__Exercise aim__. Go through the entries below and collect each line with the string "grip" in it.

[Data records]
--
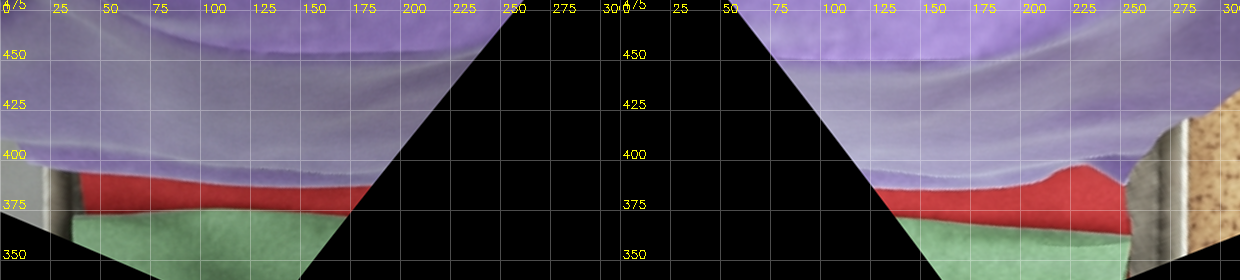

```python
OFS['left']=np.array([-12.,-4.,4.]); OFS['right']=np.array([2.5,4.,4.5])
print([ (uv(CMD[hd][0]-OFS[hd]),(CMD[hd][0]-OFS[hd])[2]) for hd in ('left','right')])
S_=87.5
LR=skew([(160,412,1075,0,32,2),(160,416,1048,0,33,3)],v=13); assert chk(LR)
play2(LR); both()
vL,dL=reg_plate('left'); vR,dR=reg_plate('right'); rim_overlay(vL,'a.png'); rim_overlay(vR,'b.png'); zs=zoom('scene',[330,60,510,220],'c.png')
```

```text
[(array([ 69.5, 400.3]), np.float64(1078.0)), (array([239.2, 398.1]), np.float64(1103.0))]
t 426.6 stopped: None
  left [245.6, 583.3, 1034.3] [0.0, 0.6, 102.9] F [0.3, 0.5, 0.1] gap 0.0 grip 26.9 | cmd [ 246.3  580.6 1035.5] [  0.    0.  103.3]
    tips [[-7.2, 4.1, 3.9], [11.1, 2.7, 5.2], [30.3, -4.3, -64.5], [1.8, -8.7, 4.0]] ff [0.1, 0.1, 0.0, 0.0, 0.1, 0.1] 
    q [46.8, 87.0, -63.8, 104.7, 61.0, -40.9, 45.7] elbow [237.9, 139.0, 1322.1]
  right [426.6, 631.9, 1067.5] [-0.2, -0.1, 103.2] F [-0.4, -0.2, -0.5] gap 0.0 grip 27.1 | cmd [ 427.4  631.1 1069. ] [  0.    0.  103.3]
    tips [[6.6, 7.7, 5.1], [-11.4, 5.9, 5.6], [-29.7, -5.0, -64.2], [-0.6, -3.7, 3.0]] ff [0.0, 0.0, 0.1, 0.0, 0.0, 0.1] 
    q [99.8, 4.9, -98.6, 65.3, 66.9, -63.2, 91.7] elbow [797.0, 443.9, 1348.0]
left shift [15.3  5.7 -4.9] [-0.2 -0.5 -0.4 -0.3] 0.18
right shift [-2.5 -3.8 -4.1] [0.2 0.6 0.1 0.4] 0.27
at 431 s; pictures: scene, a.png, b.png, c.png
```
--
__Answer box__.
  left [245.6, 583.3, 1034.3] [0.0, 0.6, 102.9] F [0.3, 0.5, 0.1] gap 0.0 grip 26.9 | cmd [ 246.3  580.6 1035.5] [  0.    0.  103.3]
  right [426.6, 631.9, 1067.5] [-0.2, -0.1, 103.2] F [-0.4, -0.2, -0.5] gap 0.0 grip 27.1 | cmd [ 427.4  631.1 1069. ] [  0.    0.  103.3]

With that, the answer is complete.